A questo punto io avevo affrontato il problema della sequenza MA FAME T con l’intento di tentarne almeno una interpretazione generica ed ero arrivato alla conclusione che erano possibili almeno cinque letture e altrettante interpretazioni verosimili.
Senonché qualche giorno dopo il dott. Giovanni Deriu mi ha mandato quest’altra importante precisazione, la quale ottiene l’effetto di risolvere del tutto il nostro rebus:
«Una persona anziana di Semestene, che non vuole essere nominata, mi ha riferito, di recente, che l’autore bonorvese dell’epigrafe, impiegato al comune di Semestene, sarebbe stato un innamorato non ricambiato di una certa Mafalda (classe 1932), mia cugina in secondo grado, ancora vivente, ma non più lucida (peraltro l’unica Mafalda di Semestene). Il significato della scritta sarebbe “ANCORA MAFA (E)T ANCORA PO DARE PENAS A TIE”. Le due lettere “NN” o “ME” dopo MAFA corrisponderebbero, quindi, alle aggiunte dei ragazzi di Semestene…».
Bravo il dott. Deriu per la esatta soluzione prospettata del nostro rebus e molte grazie per la sua piena disponibilità.
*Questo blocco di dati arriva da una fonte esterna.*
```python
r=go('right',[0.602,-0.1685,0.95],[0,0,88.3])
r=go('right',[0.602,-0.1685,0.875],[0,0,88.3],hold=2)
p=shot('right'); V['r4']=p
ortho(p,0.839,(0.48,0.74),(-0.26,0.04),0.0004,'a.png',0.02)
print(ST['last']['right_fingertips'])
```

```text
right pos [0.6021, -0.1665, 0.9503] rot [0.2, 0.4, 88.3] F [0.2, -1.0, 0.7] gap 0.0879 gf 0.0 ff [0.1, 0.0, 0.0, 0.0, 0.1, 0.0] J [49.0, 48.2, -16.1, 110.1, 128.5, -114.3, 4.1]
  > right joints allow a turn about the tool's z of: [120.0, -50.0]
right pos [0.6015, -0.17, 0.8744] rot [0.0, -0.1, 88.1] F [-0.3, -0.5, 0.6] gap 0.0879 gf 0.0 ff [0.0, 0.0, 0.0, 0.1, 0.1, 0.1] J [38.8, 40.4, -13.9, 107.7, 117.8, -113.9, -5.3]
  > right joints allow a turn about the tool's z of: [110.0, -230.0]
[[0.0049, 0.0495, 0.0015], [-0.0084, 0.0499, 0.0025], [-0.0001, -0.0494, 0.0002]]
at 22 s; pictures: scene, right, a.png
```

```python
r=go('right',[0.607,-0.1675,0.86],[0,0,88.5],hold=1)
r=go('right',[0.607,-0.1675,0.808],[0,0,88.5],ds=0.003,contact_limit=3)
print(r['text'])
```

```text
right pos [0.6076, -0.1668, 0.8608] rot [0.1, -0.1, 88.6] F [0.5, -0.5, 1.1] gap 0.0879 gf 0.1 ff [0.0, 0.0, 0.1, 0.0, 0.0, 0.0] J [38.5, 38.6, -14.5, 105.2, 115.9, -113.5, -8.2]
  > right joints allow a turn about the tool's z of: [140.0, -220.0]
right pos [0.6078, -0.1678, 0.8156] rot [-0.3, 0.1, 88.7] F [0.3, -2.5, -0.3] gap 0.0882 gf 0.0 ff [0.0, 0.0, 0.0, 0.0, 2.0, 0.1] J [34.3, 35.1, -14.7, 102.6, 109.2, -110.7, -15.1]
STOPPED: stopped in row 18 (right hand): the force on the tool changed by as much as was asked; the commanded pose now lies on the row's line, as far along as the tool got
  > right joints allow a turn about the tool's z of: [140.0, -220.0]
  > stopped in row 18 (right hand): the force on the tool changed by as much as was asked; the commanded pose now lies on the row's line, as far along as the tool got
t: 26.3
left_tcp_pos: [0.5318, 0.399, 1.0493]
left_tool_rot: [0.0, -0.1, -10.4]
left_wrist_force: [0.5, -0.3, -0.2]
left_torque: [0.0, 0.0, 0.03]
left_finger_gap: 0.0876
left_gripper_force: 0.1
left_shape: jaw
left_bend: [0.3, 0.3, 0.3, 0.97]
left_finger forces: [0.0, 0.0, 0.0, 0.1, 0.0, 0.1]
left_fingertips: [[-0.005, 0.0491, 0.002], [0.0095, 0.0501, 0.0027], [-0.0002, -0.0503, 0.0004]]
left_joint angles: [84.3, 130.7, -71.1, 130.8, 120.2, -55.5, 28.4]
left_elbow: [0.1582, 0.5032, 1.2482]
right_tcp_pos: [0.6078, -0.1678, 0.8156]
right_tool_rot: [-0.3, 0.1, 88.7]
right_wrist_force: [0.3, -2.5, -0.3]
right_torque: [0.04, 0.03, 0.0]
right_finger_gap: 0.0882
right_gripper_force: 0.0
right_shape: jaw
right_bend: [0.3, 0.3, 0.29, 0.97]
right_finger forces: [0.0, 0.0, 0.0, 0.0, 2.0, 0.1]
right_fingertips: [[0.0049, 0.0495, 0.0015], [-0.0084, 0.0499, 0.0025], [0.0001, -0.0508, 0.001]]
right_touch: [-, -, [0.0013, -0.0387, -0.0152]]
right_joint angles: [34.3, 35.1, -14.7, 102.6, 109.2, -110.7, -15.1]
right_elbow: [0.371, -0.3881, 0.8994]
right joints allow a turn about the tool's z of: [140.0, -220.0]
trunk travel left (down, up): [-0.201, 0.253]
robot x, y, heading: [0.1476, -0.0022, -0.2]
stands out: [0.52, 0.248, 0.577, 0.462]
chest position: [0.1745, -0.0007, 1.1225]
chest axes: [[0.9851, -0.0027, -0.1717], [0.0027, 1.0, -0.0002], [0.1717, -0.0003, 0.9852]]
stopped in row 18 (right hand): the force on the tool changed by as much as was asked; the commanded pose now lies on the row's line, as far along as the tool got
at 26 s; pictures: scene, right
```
Però intendo fare due mie precisazioni alla sua interpretazione. Il nome personale di Mafalda, del tutto isolato a Semestene e probabilmente anche nei villaggi vicini, è da attribuirsi alle usanze “patriottiche” dell’Italia degli anni Trenta, quando a molti neonati venivano assegnati i nomi del re Vittorio Emanuele III, della regina Elena o dei principi di Casa Savoia, Umberto, Maria Pia, Gabriella, ecc. E infatti Mafalda era il nome personale della secondogenita del re, nata nel 1902 e morta nel 1944 nel campo di sterminio nazista di Buchenwald.
In secondo luogo la lettera T isolata potrebbe essere la iniziale del cognome Tanchis oppure Tolu, due famiglie benestanti tuttora esistenti a Semestene.